Terör, kin ve nefret de sahnelenen hayat oyununun yedek oyuncularıdır. Yürekte hoşgörü, sevgi ve şefkat olmadığında sahaya çıkarlar ve kötülük yaparlar, herkese, her şeye. Einstein'ın dediği gibi; aptallara göre insanlar; ırk, cinsiyet, milliyet, yaş, statü, renk, din ve dil başta olmak üzere 8’den fazla kategoriye ayrılırlar. Halbuki olay bu kadar karmaşık değildir. İnsanlar sadece 2’ye ayrılırlar: İyi insanlar ve Kötü insanlar. Hoşgörüsü, sevgisi ve şefkati olmayanlar kötü insanlardır ve onlar terörden beslenirler, terörü beslerler...
Ülke olarak demokrasi, adalet ve barış ilkelerini hayata geçirme konusunda kararlı olmaya çalıştığımız şu günlerde kötü insanlar, İstanbul Beşiktaş’ta yine yaptı yapacaklarını. 44 vatandaşımızı katlettiler.Onlarcada yaralı.Bu vesileyle menfur terör saldırılarını kınıyorum, bu saldırılarda hayatını kaybeden vatandaşlarımıza Allah'tan rahmet, ailelerine ve sevenlerine başsağlığı, yaralı vatandaşlarımıza acil şifalar diliyorum.
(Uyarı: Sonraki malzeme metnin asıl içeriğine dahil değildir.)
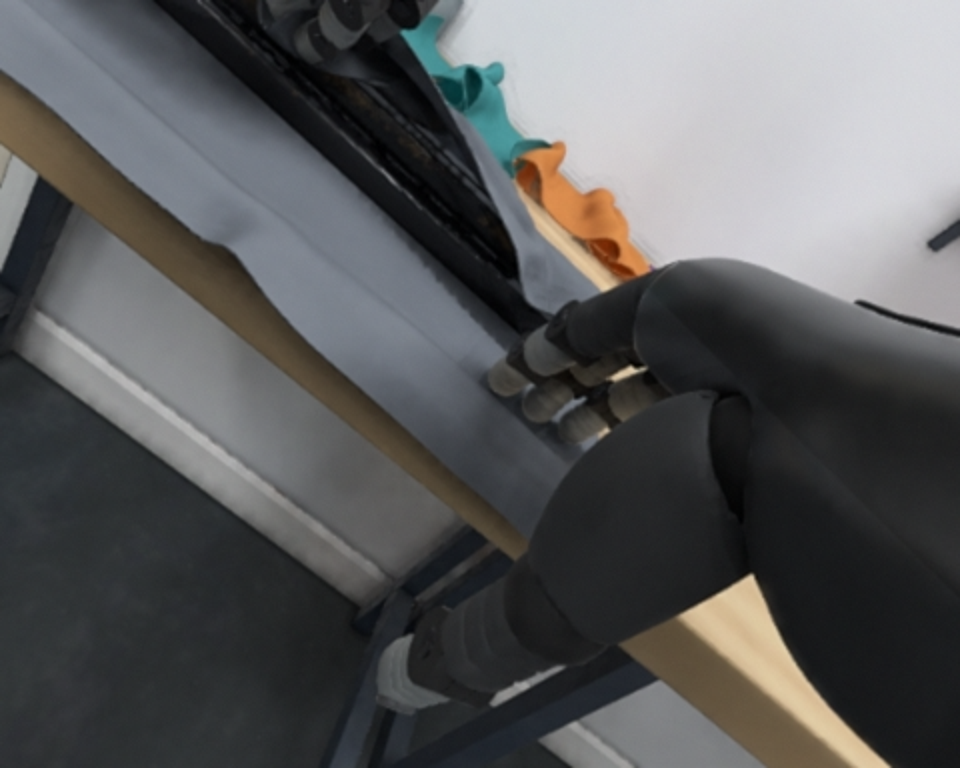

Ayrıca terörün her türlüsüne karşı, daha fazla yan yana durmanın, daha fazla dayanışma içinde olmanın ve farklılıklara hoşgörü ile yaklaşmamız gerektiğinin altını birkez daha çiziyorum.
Bu arada 17 Aralık günü, tüm dünyada sevgi ve hümanizm sloganı olarak kabul edilen ”Gel, gel,ne olursan ol yine gel!' diye insanoğluna seslenen Hz Mevlana'nın 743. Vuslat yıl dönümü. Saygıyla ve rahmetle anıyoruz.